Con l’accordo di Parigi del 2015 per la prima volta tutti i Paesi si sono impegnati a mantenere la temperatura “ben al di sotto” dei 2 gradi rispetto all’era preindustriale e a proseguire gli sforzi per restare entro gli 1,5 gradi, soglia ritenuta più sicura per combattere i devastanti effetti del cambiamento climatico. Il problema, fanno notare gli scienziati, è che il mondo è già arrivato oltre gli 1,3 gradi e il margine di manovra è estremamente ridotto. L’accordo di Parigi stabilisce che ogni Paese fissi da sé i propri obiettivi climatici (Ndc – National determined contributions).
Ma il mondo saprà chi bara, con il global stocktake. Si tratta del controllo dei compiti a casa, da tenersi ogni cinque anni a partire dal 2023. Al momento, ognuno fa i conti a modo proprio, rendendo molto difficile il lavoro di comparazione. Gli indicatori dicono che con gli impegni presi fino a oggi l’aumento delle temperature non resterà confinato entro i limiti di Parigi, ma sfiorerà i 3 gradi entro il 2100.
Letteralmente “perdite e danni”, la terza gamba della finanza climatica, dopo mitigazione (ridurre, cioè, le emissioni serra), e adattamento (predisporre misure di contenimento per prepararsi agli eventi estremi). Se la Cop di Sharm, partita sotto tono, si è conclusa con un successo è perché in Egitto si è deciso di istituire un nuovo fondo.
Un incontro ad Abu Dhabi a inizio novembre ha formalizzato alcune raccomandazioni da portare a Cop28. La più controversa riguarda la possibilità di ospitare il fondo presso la Banca Mondiale, dominata dagli Stati Uniti. Troppo potere all’Occidente, sostengono alcuni paesi, che lo accusano di essersi arricchito sfruttando l’energia derivata dalle fonti fossili e chiedono di poter fare lo stesso. Il gruppo negoziale G77 + Cina – composto dagli Stati in via di sviluppo con l’aggiunta di Pechino – spinge in questo senso, ed è dotato del peso per spostare gli equilibri.
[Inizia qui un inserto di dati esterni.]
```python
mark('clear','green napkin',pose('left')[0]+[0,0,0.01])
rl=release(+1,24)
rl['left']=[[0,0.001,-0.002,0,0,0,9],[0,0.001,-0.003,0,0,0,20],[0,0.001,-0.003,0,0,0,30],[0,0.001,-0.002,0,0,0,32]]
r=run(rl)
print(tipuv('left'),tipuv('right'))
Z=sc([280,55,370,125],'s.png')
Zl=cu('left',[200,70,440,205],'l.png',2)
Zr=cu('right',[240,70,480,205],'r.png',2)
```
Un altro punto nodale del nascituro fondo sarà l’allargamento della base dei donatori. “I paesi che hanno inquinato di più storicamente devono ovviamente contribuire per primi – dice Chiara Martinelli di Climate Action Network Europe – anche per togliere un alibi agli altri: è a quel punto che giganti come Cina e India saranno costretti a entrare in gioco”. L’obiettivo è rendere il fondo operativo già nel 2024. A dare il buon esempio potrebbe essere l’Unione europea: il nuovo commissario al clima Wopke Hoekstra nei giorni scorsi ha annunciato “un sostanziale contributo finanziario da parte della Ue e dei suoi stati membri”. “Sembrava tutto bloccato a livello continentale: poi la dichiarazione di Hoesktra e quella congiunzione che include tutti gli Stati membri lasciano ben sperare” chiosa Bencini.
Se dopo il sesto rapporto del Panel intergovernativo sul cambiamento del clima (Ipcc, il gruppo di scienziati che assiste l’Onu sul tema) è assodato che la crisi a cui assistiamo ha una matrice industriale, la disinformazione negli anni è cambiata, raffinando le armi e adattandole al mutato contesto: “Non si parla più di negazionismo – rileva Martinelli – ma l’accento si è spostato sul fatto che le soluzioni proposte a oggi non funzionerebbero e aumenterebbero povertà e disuguaglianze”. Un argomento non privo di mordente tra i cittadini esasperati dall’inflazione, ma che piace molto anche al Sud globale. Il compromesso tra istanze climatiche, economiche e sociali sarà il sacro Graal dei prossimi anni.